Posted: Januar 27th, 2010 | Author: Nick | Filed under: Digital Planning | No Comments »

Weil es ja sonst noch niemand gemacht hat, gebe ich mal meinen Senf dazu ab, was 2010 im Internet so passieren wird:

Social Media stirbt
Und zwar aus dem einfachen Grund, dass jede Form von Media im Internet in Zukunft Social sein wird. Durch das Medium ändert sich die Marketing-Kommunikation, die Rückkanäle gibt es schon lange, aber in diesem Jahr werden sie Mainstream: Dialog, Feedback, Retweet-Buttons, Bookmarking etc. wird Standard auch auf den großen Konzern-Seiten. Facebook-Channels, Twitter-Accounts und was sonst dieses Jahr noch gehypt wird, werden fester Bestandteil von Produktkampagnen und Image-Kommunikation. Das Internet wird endlich Social, überall.

Bewegtbild im Netz wird Standard
Überraschung! Bewegtbild im Netz kommt. Und zwar nicht in kleinen Player-Fenstern, sondern Fullscreen. Und vor allem Interaktiv. Der wichtigste Bereich wird dabei sicherlich der E-Commerce sein, wo man mit interaktivem Bewegtbild endlich ein echtes Shopping-Erlebnis schafft – abseits von Listen und Rastern.

Online Strategie wird wichtiger
Dieses Jahr wird es einen großen Bedarf an durchdachten digitalen Strategien geben. Online wird zum zentralen Kommunikationskanal, gleichzeitig wird es immer komplexer. Unternehmen und ihre Agenturen werden daher Leute brauchen, die die Marke im Netz positionieren und führen. Das werden Leute sein, die das Medium verstehen, Entwicklungen sehen und vorhersehen, die ein hohes technisches Verständnis besitzen und nicht zuletzt ein ausgeprägtes Marken-Know-How. Diese Leute werden zum Teil aus dem klassischen Planning kommen, vielmehr aber werden die Online-Konzeptioner mehr und mehr strategische Aufgaben übernehmen.

Online wird das Leitmedium
Ok, Klassik ist nicht tot. Trotzdem: Online wird zum zentralen Medium in der Marketing-Kommunikation. Es wird die anderen Medien nicht ersetzen, aber die zentrale Idee wird in zukunft im Internet umgesetzt.

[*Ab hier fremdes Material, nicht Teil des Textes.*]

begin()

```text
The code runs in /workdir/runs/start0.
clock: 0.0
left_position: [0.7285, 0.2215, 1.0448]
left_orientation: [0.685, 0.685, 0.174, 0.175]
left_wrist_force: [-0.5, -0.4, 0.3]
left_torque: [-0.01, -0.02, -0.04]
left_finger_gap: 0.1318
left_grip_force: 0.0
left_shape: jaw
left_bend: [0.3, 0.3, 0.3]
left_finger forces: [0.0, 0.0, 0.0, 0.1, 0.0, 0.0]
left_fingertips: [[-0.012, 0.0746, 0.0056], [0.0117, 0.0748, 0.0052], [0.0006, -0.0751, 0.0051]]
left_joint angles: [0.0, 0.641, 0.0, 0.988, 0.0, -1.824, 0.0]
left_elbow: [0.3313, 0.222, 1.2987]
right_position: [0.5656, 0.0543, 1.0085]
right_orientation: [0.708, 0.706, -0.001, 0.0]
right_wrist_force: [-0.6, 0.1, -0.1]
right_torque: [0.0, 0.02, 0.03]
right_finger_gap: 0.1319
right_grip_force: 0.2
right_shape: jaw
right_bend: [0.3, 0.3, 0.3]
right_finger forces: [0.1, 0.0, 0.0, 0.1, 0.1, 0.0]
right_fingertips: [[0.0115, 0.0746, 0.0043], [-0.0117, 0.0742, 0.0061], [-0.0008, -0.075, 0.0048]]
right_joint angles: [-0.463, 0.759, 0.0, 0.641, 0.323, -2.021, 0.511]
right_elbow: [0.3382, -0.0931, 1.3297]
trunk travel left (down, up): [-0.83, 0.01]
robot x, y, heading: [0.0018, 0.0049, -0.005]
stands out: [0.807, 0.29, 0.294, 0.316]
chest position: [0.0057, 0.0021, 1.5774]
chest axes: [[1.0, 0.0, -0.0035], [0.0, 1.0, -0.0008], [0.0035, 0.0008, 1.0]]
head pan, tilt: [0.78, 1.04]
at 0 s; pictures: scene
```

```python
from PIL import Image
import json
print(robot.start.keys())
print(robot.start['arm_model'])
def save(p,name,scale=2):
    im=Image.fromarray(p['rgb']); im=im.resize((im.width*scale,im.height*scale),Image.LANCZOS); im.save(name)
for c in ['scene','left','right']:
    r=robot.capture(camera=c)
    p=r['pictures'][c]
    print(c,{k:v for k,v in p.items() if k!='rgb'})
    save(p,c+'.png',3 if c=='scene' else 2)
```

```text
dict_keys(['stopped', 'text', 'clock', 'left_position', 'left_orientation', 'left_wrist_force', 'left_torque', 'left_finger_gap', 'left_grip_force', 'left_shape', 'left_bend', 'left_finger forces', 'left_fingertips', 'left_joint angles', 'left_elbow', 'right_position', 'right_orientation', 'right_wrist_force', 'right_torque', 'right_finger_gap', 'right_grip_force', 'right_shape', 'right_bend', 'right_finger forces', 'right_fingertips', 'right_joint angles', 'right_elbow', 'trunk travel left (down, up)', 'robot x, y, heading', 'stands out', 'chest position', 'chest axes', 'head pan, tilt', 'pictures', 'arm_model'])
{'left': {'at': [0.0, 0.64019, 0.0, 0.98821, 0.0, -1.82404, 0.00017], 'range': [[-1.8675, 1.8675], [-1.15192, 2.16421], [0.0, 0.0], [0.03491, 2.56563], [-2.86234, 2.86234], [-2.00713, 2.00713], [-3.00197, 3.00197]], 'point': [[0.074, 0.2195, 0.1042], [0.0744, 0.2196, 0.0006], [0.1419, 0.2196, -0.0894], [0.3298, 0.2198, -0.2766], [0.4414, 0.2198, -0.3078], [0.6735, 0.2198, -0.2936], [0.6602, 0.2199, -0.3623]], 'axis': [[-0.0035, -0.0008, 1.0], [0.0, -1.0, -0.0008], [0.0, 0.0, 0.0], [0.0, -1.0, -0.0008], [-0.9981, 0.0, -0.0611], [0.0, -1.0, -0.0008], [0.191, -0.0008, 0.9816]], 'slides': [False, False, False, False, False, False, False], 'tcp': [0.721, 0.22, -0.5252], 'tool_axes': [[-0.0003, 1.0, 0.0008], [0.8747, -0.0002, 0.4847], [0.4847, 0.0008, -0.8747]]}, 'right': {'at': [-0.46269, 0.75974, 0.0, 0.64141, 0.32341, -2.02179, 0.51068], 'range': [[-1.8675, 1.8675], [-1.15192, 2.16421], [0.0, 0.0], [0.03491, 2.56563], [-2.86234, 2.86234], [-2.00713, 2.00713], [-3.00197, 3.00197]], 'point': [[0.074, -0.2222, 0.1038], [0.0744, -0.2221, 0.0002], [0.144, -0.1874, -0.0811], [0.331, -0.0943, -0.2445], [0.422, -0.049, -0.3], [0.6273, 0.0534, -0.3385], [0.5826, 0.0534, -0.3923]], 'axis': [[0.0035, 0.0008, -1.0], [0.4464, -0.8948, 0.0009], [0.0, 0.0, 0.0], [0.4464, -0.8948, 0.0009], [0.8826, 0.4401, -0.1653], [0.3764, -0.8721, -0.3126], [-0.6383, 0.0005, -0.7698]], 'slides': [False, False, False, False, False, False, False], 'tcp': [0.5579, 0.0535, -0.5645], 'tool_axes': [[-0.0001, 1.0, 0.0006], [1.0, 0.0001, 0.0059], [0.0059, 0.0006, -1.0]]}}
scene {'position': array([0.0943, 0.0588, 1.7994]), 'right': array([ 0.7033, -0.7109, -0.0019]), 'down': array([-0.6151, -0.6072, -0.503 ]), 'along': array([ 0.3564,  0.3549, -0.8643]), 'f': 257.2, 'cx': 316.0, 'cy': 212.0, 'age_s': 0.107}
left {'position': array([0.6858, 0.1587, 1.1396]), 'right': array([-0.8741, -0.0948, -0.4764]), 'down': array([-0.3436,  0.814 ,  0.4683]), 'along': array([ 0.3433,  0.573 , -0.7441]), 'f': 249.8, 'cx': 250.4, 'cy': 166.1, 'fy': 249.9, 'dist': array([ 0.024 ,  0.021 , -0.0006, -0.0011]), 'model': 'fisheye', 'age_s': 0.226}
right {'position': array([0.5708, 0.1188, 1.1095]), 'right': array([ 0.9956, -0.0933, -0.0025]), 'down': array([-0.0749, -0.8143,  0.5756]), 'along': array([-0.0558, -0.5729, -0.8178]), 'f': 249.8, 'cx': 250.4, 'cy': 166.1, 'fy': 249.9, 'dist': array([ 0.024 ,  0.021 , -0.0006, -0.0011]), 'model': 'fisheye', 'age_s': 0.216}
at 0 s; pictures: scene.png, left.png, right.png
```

Die Gründe sind recht einfach: Die Möglichkeiten im Netz sind nicht limitiert, es findet ein direkter Austausch und Dialog statt, es besteht keine regionale Begrenzung und schließlich ist der Weg zum eigentlichen Verkauf nur einen Klick (und nicht 10km) entfernt.

Die Idee zählt wieder mehr
Online war bisher nicht das Medium der großen Kampagnenideen. Die meisten “Ideen” waren technisch, die meisten Websites sind hübsche Schaufenster. Die Technik muss verstanden werden, aber  in Zukunft zählt wieder eine Idee, die den Kunden vom Hocker haut.